Crítica de Filme: Pelo Malo

Giselle Costa Rosa

Pelo Malo, vencedor da Concha de Ouro de melhor filme no Festival de San Sebastian (Espanha), começa com planos abertos, mostrando uma realidade venezuelana muito parecida com a brasileira. Trânsito caótico, pobreza expoente. Ao decorrer do longa, somam-se mais dois elementos: o machismo opressor e a não aceitação do que é diferente do padrão “correto” de comportamento.

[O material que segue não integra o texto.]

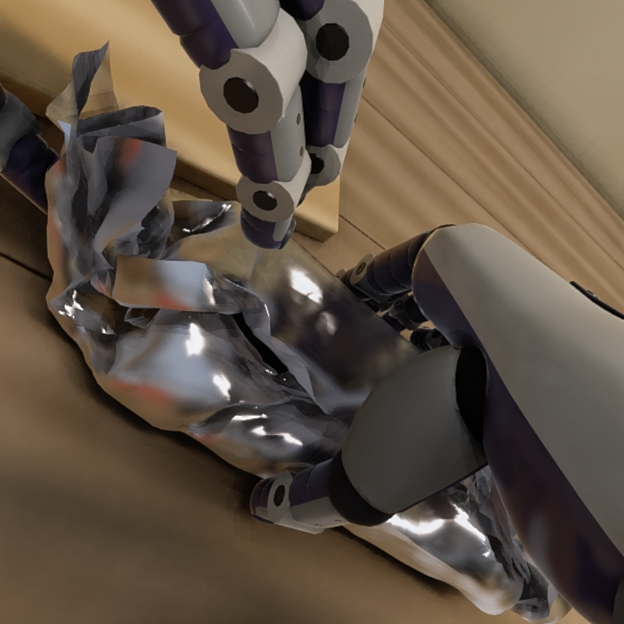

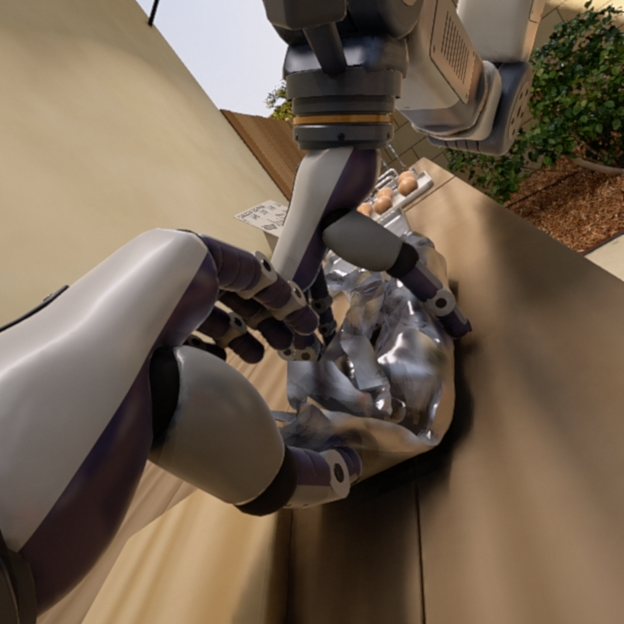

A diretora e também roteirista Mariana Rondón consegue com muita competência não focar apenas na situação de pobreza da personagem principal, e assim, explora as desigualdades humanas que vão para além, como o machismo e a homossexualidade. O roteiro tem como ponto de partida a vontade que Junior (Samuel Lange Zambrano), um menino de nove anos, tem de alisar o “cabelo ruim” para a foto do álbum de formatura de sua escola, visando ficar parecido com um cantor famoso. É o que basta para alimentar o conflito com a mãe, Marta (Samantha Castillo). Quanto mais Junior tenta melhorar o visual, mais ela o rejeita.

Somos colocados dentro de uma esfera catatônica junto com o personagem Junior. E, olhando de perto, a sua mãe também. A rejeição exposta verbalmente por ela dói na carne. Os atores Zambrano e Samantha fazem uma dupla boa. Demonstram sintonia e entrosamento nas cenas, principalmente nas mais doloridas. Percebe-se que entre mãe e filho há sim amor, mas um amor bruto. Para Marta o problema de seu filho é físico. Tenta de todo jeito arranjar uma cura ou buscar saber a causa do desvio do comportamento de Junior. Quando ouve do médico que seu filho é perfeitamente saudável, perde a esperança dele mudar e passa a agir de forma opressora, assim como o sistema age com ela, uma mulher solteira, pobre, desempregada e mãe de dois filhos.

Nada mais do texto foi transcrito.